According to the New York Times, the latest stumbling block has to do with taxes. While Alico is incorporated in the U.S., the bulk of its business is conducted in Asia. As far back as 2004, U.S. insurers were supposed to withhold taxes on insurance payouts to foreign customers at a 30 percent rate; Alico thought a 20 percent withholding rate was sufficient because it did most of its business outside the U.S. Now the IRS wants Alico to pay the difference, which could be in the hundreds of millions.
Here's the Catch-22: The Treasury stands to realize at least $9 billion from the sale, which would be lost if the deal fell through because the IRS wants its money. If a deal isn't struck with the IRS then MetLife would be liable for the money owed the IRS and will deduct it from the $15 billion it would pay AIG, the Times says.
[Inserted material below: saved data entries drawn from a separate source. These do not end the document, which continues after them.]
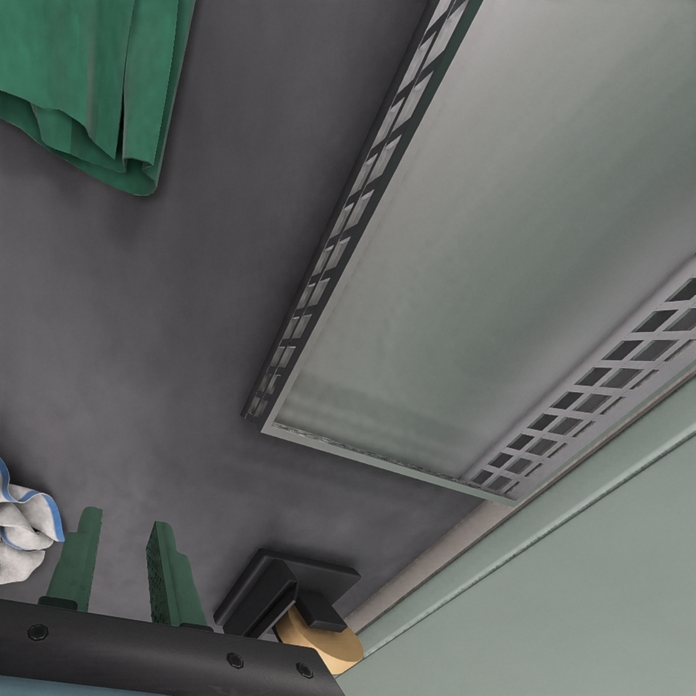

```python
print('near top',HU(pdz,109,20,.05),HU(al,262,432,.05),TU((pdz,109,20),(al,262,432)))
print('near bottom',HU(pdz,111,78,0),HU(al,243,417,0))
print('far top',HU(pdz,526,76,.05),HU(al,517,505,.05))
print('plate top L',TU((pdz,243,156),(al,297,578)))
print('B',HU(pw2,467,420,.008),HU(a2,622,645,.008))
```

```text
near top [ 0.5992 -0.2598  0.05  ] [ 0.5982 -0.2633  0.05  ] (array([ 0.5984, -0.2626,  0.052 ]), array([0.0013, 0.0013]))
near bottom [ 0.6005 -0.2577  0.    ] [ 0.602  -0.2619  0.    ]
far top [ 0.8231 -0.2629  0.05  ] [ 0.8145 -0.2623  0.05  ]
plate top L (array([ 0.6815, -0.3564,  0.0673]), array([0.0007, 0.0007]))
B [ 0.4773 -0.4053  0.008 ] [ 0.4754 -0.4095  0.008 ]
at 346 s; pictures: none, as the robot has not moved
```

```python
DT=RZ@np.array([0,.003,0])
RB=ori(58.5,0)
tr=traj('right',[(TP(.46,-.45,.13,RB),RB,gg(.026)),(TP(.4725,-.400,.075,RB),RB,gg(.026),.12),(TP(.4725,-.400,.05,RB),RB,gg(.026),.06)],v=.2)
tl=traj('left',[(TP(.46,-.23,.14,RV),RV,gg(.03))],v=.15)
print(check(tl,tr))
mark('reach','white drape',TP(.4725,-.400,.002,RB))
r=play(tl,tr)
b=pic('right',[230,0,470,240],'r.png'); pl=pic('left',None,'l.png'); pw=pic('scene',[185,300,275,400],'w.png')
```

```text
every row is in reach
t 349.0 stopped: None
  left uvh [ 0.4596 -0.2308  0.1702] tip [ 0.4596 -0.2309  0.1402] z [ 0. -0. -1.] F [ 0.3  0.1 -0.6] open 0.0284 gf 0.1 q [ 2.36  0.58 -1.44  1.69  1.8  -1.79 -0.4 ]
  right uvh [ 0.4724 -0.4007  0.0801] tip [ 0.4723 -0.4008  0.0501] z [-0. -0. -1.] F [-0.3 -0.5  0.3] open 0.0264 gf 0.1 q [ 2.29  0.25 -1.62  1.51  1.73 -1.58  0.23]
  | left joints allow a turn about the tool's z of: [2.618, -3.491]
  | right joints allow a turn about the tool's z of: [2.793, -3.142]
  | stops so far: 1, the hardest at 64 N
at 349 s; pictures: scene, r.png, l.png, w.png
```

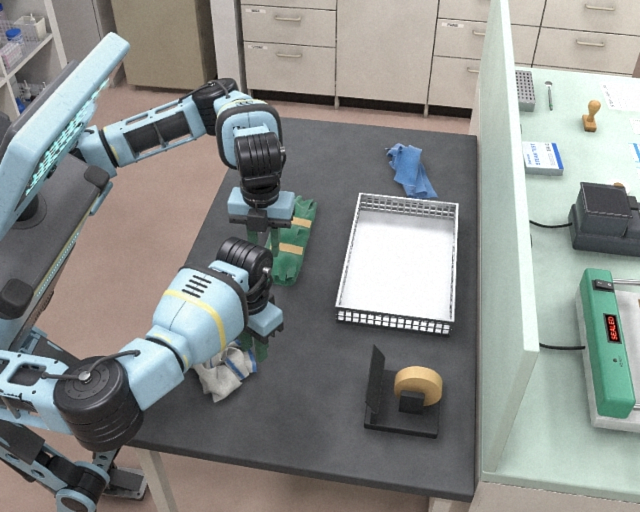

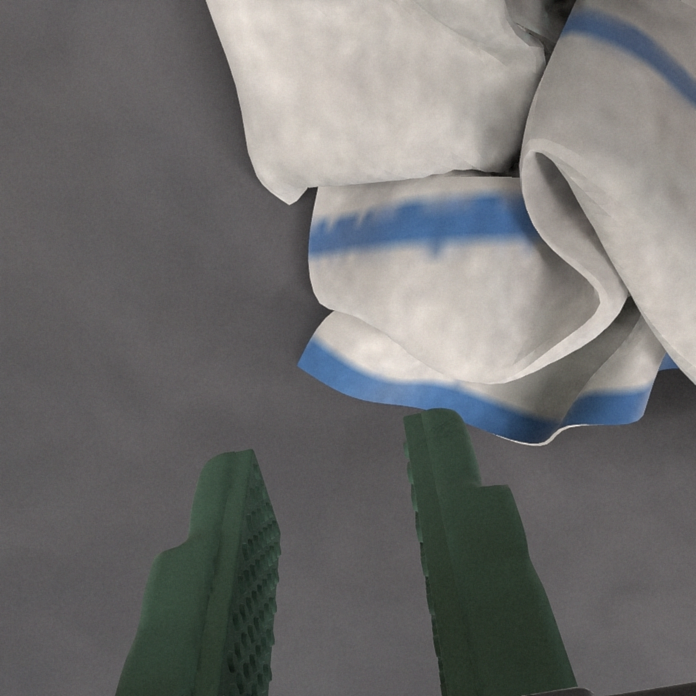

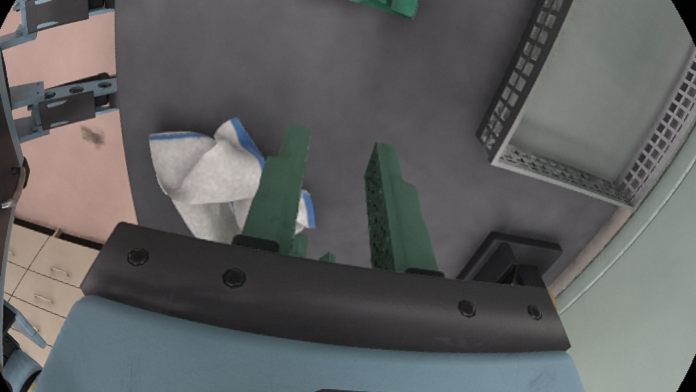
Can it get more complicated? Yes. Rating agency Standard & Poor's is threatening to downgrade the MetLife, nation's largest life insurer, if it pays $15 billion in cash to AIG. So MetLife worked out a deal to pay $7 billion in cash and $8 billion in MetLife stock. This means that taxpayers could now own not only 80 percent of AIG, but a piece of MetLife as well. And there's still Neil Barofsky, the Special Inspector of the TARP program, who will be watching over the Treasury Secretary Tim Geithner's shoulder on any deal he approves. If, in fact, one gets done.